La digue idéologique semble sur le point de céder. Ce qui n’était qu’un tabou devient, sondage après sondage, un désir majoritaire dans le pays : l’union des droites.
Une France fatiguée du macronisme, exaspérée par la gauche radicale et inquiète du déclin, pousse désormais ses leaders à faire cause commune.
La base militante réclame l’union, les états-majors traînent les pieds
Le constat est sans appel. Selon un sondage Ifop pour Valeurs actuelles, 52 % des Français approuvent l’idée d’un gouvernement de coalition des droites, réunissant Les Républicains, le Rassemblement national et Reconquête.
Une révolution politique dans un pays encore marqué par des décennies de « front républicain ».
Chez les sympathisants, c’est un raz-de-marée : 82 % des électeurs LR et 88 % de ceux du RN soutiennent cette idée. Même 41 % des électeurs Renaissance s’y disent favorables — un chiffre impensable il y a encore deux ans. Le front anti-RN se fissure, les digues morales se lézardent.
Les électeurs de droite n’ont plus aucun complexe à envisager une alliance avec le RN, observe Frédéric Dabi, directeur général de l’Ifop.
Et de conclure : « C’est un alignement des planètes. »
Les cadres LR, eux, restent prudents. Bruno Retailleau se montre réservé, quand d’autres, comme Sophie Primas, appellent à « travailler ensemble si les idées convergent ». Même Julien Aubert a franchi le Rubicon en soutenant un candidat allié au RN dans une partielle.
Une fracture est née : la base réclame l’union, les élus temporisent.
Marine tend la main, Bardella avance ses pions
Côté Rassemblement national, la mutation est déjà en marche. Fini le discours de la majorité absolue, place au pragmatisme politique.
S’il nous manque trente députés, on ira voir Les Républicains, souffle un proche de Marine Le Pen.
La main tendue à Éric Ciotti en 2024, moquée par la gauche, a pourtant marqué un tournant historique : la fin de l’isolement.
Jordan Bardella, lui, se prépare déjà à incarner cette nouvelle ère. Dans son livre Ce que je cherche (Fayard), il reprend à son compte la stratégie de Nicolas Sarkozy en 2007 : unir classes populaires et bourgeoisie conservatrice.
Et les Français le plébiscitent : 42 % souhaitent voir Bardella Premier ministre dans une coalition des droites, devant Marine Le Pen (36 %) et Bruno Retailleau (32 %). Le jeune président du RN séduit même 59 % de l’électorat LR, signe d’une convergence idéologique assumée.
Une union sur fond de priorités communes
Au-delà des postures, un socle commun émerge.
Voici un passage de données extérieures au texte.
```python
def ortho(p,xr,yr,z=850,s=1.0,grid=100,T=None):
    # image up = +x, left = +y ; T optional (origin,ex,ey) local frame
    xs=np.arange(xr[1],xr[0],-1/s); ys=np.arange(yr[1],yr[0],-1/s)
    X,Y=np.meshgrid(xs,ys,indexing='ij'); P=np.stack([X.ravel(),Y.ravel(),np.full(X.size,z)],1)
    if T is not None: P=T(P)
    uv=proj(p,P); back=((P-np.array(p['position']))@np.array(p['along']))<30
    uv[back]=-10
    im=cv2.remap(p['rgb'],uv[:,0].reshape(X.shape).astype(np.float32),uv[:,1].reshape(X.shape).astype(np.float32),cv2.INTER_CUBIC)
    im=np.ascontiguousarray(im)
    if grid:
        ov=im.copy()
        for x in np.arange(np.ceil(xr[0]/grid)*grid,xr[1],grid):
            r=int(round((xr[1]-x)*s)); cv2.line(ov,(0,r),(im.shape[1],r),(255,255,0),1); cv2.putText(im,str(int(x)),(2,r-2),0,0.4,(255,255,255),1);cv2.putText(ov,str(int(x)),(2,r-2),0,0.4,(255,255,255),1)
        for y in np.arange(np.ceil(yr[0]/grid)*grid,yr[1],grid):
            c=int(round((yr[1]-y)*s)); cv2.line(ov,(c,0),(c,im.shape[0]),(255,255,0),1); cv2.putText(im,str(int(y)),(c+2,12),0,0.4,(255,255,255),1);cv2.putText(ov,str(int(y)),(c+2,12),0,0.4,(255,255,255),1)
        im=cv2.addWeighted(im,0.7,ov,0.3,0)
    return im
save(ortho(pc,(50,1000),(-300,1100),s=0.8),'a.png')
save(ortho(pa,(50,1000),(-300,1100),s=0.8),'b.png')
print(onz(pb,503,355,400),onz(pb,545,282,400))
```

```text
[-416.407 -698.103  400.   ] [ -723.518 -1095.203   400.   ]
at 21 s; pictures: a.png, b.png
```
Pour les électeurs LR, la priorité d’un tel gouvernement serait la réduction de la dépense publique (44 %), suivie de la maîtrise de l’immigration (27 %) et du pouvoir d’achat (16 %). Les électeurs du RN, eux, placent logiquement l’immigration en tête (48 %), devant le pouvoir d’achat (24 %) et les finances publiques (17 %).
Sur les retraites, en revanche, l’accord est presque total : la majorité des électeurs de droite ne veut plus rouvrir le dossier. L’urgence, estiment-ils, est ailleurs — dans la restauration de l’autorité, la relance économique et la défense de la nation.
Ce sondage agit comme un électrochoc. Car il ne révèle pas seulement un glissement politique, mais une fracture profonde entre le peuple et ses représentants.
Tandis que la base réclame un gouvernement d’union des droites, les états-majors continuent de craindre le « qu’en-dira-t-on médiatique ».
La droite populaire veut gouverner, la droite institutionnelle se cherche. Le verrou moral qui tenait depuis trente ans est en train de céder.
Et la question n’est plus « si », mais « quand ».